Mi sono rivolto a questo disco di Pat Martino dopo aver ascoltato il disco appena uscito di uno dei più meritamente acclamati chitarristi jazz di oggi, disco in cui l’artista si accompagna da solo con sovraincisioni e loop per un risultato suadente alle orecchie e, a mio gusto, noioso.
Martino nel 1976 era nel pieno delle forze, quattro anni prima dell’accidente che per poco non lo uccise e lo costrinse poi alla fatica eroica di re-imparare a suonare la chitarra. Io, forse lo ricorderai, non sono un appassionato della chitarra jazz, i cui praticanti mi sembrano troppo spesso solleciti o della pura velocità o, vedi supra, di una piacevolezza un po’ facile, pop (lo so che non c’è niente di male nel pop, ma io la penso così, ok?).

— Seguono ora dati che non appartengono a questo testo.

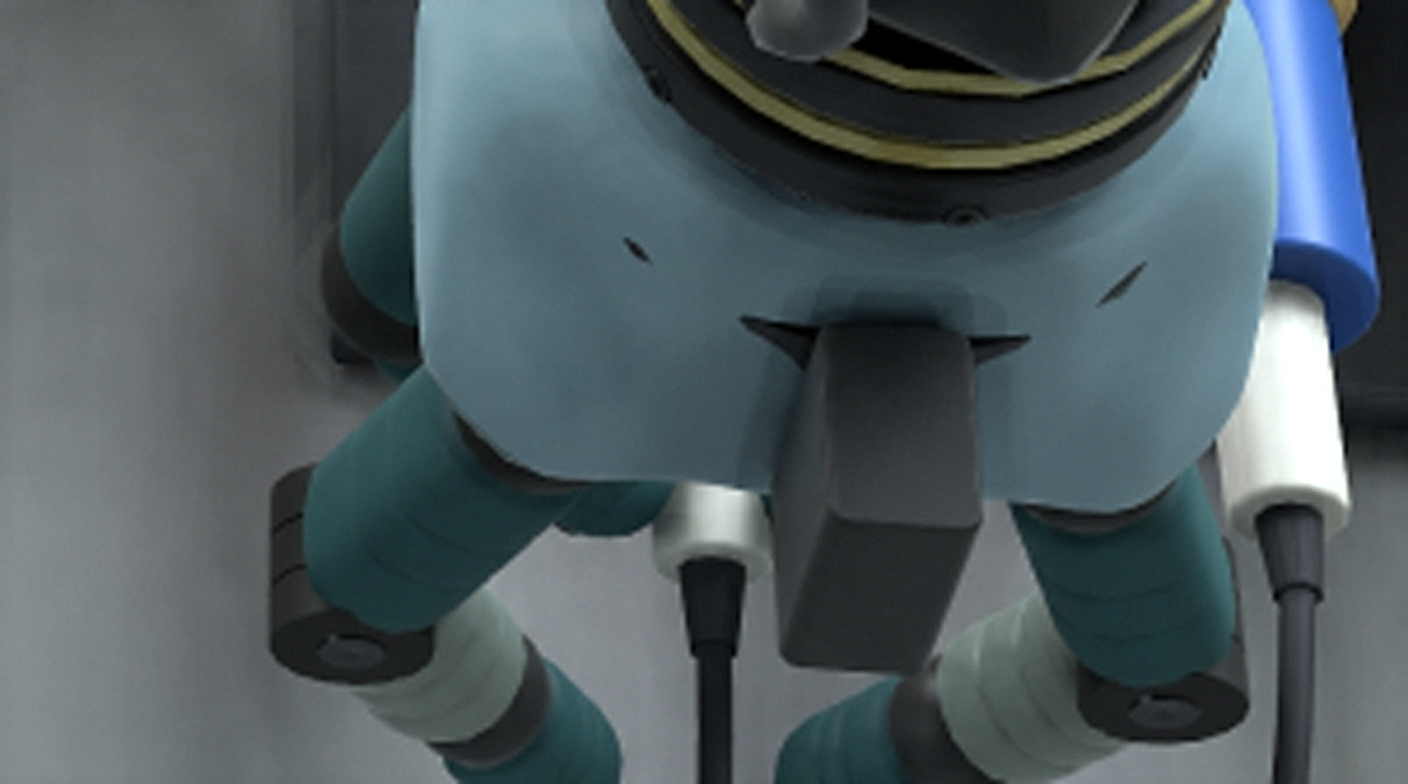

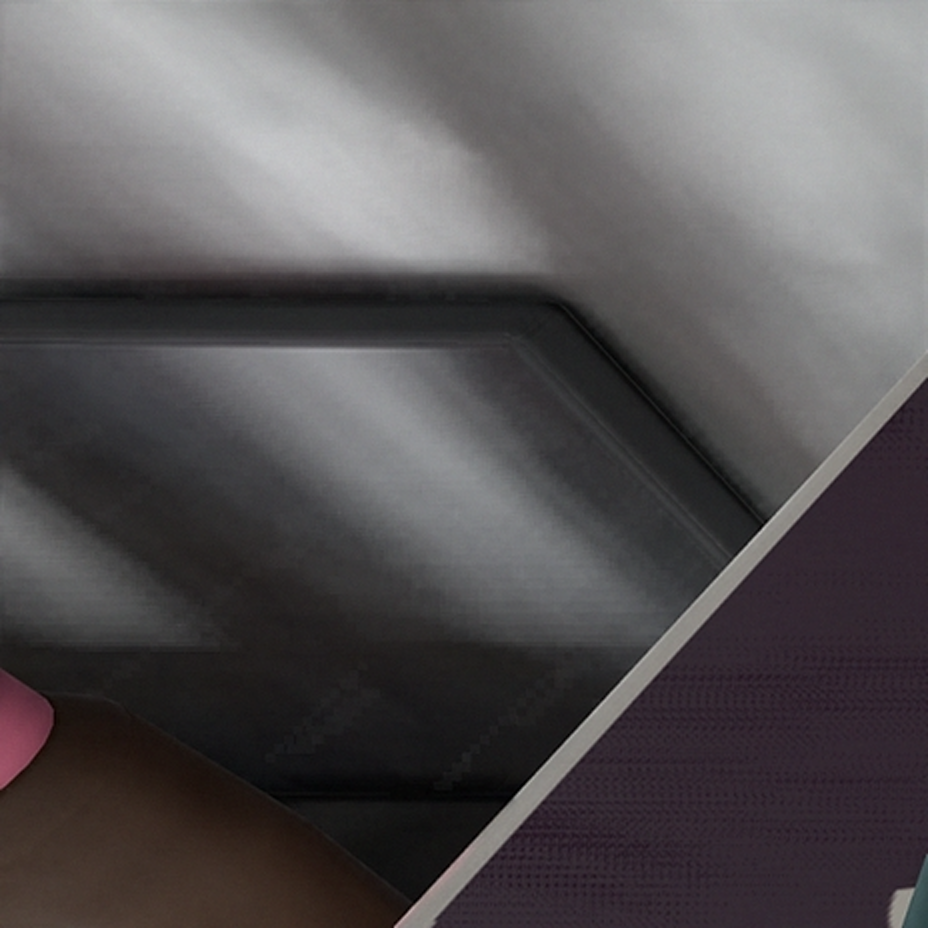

Pat Martino mi sembra invece di quelli che non suonano una nota se non ne sono persuasi – e sì che di note ne fa anche lui parecchie. In compagnia di Gil Goldstein, che al piano elettrico gli fornisce un accompagnamento essenzialissimo e sommesso, quasi da harmonium, questa sua serietà espressiva è nella luce migliore, tanto nella tripartita Open Road quanto nei sei standard che completano il disco.
Buon venerdì 13.
Open Road [Olee, Variations and Song, Open Road] (Martino), da «We’ll Be Together Again», [Muse] 32Jazz. Pat Martino, chitarra; Gil Goldstein, piano elettrico. Registrato nel febbraio 1976.
Lament (J. J. Johnson), id.
3 commenti:
Pr me, uno dei più grandi interpreti della chitarra jazz. Un po' della razza di Wes Montgomery, mi pare.
Con Montgomery, infatti, uno dei pochi chitarristi di mio gradimento. Ciao, Paolo!
Purtroppo, dobbiamo parlarne al passato, vista la sua recente scomparsa. Ha avuto trascorsi fusion come tanti altri chitarristi coevi e se l'è cavata bene anche in quell'ambito senza cadute di stile. Eccellente il live con De Francesco e Hart inciso ad Oakland una ventina d'anni fa.